Cell Division, Biodiversity, and Supporting Tissues in Plants

Mitosis

Mitosis is the division of the nucleus. Before starting, the DNA is duplicated to have two identical copies of genetic information. Mitosis seeks to ensure each new nucleus receives a copy of this information.

Phases:

  • Prophase: The DNA condenses and forms chromosomes. The cytoplasm is organized in a system of protein tubules, which are the spindle. At the end of prophase, the nuclear membrane disappears and the chromosomes are free in the cytoplasm. The nucleolus also disappears.
  • Metaphase: Each chromosome is attached to spindle fibers by a narrow zone, present in each, called the centromere. The union occurs in the middle of the spindle, forming the so-called equatorial plate.
  • Anaphase: The spindle fibers break at the equatorial plane, and each chromosome is split into two chromatids. Broken spindle fibers contract and pull the chromatids toward the poles.
  • Telophase: When the migration of the chromatids finishes, the remains of spindle fibers disappear, and a nuclear membrane forms around each group of chromatids. Two daughter nuclei are formed that are identical, each of which contains a copy of the genetic information of the parent cell. DNA becomes less condensed (chromatin), and chromosomes disappear.

Meiosis

  • Prophase I: This is a long and complex process.

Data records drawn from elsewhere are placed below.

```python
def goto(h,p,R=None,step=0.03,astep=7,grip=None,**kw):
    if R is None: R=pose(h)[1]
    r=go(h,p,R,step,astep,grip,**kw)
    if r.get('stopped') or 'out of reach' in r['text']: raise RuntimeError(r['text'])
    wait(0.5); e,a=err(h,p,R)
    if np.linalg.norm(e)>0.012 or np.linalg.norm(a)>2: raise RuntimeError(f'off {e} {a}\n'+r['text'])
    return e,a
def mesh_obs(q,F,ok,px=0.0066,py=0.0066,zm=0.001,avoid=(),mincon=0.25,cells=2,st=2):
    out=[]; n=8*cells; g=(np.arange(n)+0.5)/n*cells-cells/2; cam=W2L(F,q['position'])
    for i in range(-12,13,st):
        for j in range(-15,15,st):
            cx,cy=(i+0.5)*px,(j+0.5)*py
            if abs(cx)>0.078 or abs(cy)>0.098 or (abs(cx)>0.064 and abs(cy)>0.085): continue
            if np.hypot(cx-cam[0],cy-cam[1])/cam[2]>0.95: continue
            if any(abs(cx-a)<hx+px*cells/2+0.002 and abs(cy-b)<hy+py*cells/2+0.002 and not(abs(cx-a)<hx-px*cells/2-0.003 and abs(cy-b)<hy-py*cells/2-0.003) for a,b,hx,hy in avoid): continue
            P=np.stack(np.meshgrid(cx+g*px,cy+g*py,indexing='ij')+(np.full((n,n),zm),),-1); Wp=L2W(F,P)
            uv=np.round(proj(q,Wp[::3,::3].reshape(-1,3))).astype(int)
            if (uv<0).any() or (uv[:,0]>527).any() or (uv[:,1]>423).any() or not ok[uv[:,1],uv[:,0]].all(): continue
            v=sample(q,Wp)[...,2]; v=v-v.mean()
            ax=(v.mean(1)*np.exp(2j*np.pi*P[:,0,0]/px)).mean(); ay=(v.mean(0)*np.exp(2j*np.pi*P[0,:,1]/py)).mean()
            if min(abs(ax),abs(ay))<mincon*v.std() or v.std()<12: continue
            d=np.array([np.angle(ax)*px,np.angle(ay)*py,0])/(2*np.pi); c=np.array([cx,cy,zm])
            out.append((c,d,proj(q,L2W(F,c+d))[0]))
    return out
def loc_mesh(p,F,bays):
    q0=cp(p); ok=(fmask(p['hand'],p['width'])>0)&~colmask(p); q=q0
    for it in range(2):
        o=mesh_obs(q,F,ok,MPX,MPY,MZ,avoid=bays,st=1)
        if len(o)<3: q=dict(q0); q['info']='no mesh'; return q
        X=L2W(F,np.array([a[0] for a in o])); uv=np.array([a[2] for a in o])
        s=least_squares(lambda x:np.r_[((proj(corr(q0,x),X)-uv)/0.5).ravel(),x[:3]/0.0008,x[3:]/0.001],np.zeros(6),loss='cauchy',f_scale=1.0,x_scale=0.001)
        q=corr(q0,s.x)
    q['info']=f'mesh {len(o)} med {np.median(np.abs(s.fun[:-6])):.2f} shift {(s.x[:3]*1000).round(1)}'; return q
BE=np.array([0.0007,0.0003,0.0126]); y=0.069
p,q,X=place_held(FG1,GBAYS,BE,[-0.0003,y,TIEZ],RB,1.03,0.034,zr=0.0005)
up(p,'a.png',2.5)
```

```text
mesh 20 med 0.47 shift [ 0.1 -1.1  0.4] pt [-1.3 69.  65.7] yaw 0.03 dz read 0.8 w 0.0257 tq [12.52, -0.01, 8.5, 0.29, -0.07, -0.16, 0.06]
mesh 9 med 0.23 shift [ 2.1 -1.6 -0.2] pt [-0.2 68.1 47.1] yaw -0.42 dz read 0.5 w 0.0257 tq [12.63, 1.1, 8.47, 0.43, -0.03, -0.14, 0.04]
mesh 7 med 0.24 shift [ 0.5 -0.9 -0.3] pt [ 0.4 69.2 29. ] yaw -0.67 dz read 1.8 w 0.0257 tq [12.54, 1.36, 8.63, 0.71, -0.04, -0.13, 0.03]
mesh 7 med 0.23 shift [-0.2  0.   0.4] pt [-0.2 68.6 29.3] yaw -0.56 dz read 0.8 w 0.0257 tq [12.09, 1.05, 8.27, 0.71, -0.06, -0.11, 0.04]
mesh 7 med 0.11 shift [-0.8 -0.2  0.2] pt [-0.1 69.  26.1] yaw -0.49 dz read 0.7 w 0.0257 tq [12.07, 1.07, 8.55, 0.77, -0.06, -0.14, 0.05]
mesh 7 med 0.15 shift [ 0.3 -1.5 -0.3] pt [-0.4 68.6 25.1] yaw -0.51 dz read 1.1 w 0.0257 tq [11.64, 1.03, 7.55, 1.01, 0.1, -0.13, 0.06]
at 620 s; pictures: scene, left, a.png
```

The chromatin condenses and becomes chromosomes. Each chromosome is composed of two sister chromatids. It then produces a longitudinal pairing of homologous chromosomes. These couples, with their four chromatids, form a structure called a bivalent. Currently, one of the most important phenomena of meiosis takes place: crossing-over. Thanks to this, the chromatids of homologous chromosomes exchange pieces of chromosomal material. This translates into greater genetic variation in offspring, as there is a transfer of genes between both chromosomes. The points where the trading takes place are called chiasmata.
  • Metaphase I: Each bivalent is located in the equator of the spindle, together with filaments of the spindle by their centromeres.
  • Anaphase I: Each of the homologous chromosomes, with their two chromatids, is headed for a different pole. Thus, maternal and paternal chromosomes at the poles are distributed, but in each pole, there will be only an allocation of n chromosomes with two chromatids each.
  • Telophase I: The two daughter nuclei originate from the regeneration of two nuclear membranes. Chromosomes undergo decondensation and enter a state of rest or interphase, where there is no DNA duplication. The interphase has a very short period of duration, and even in some cases may not exist.

Plasmotomy or Cytokinesis

The cytoplasm divides, allocating the cellular organelles, and produces two daughter cells. In animal cells, cytokinesis occurs by strangulation of the membrane, usually in the middle of the cell. In plant cells, it is formed in the central condensation of vesicles detached from the Golgi apparatus, causing a partition to merge, and thus, two new cells. During the period between two cell divisions, called interphase, cells grow and produce the synthesis of proteins and other organic biomolecules, as well as duplication of genetic material.

Biodiversity

Biodiversity is the variety of living organisms. This definition includes three concepts:

  • Genetic diversity among individuals of a species.
  • Diversity of species, which includes both the richness of species and their abundance.
  • Diversity of ecosystems found on Earth.

Benefits:

  • Ecological: It allows for ecosystem stability and maintenance of natural processes.
  • Economic: It provides many useful products for humans, such as food, raw materials, and medicines.
  • Ethical: All species deserve to survive.
  • Aesthetic: The diversity of life is one of the great beauties of nature.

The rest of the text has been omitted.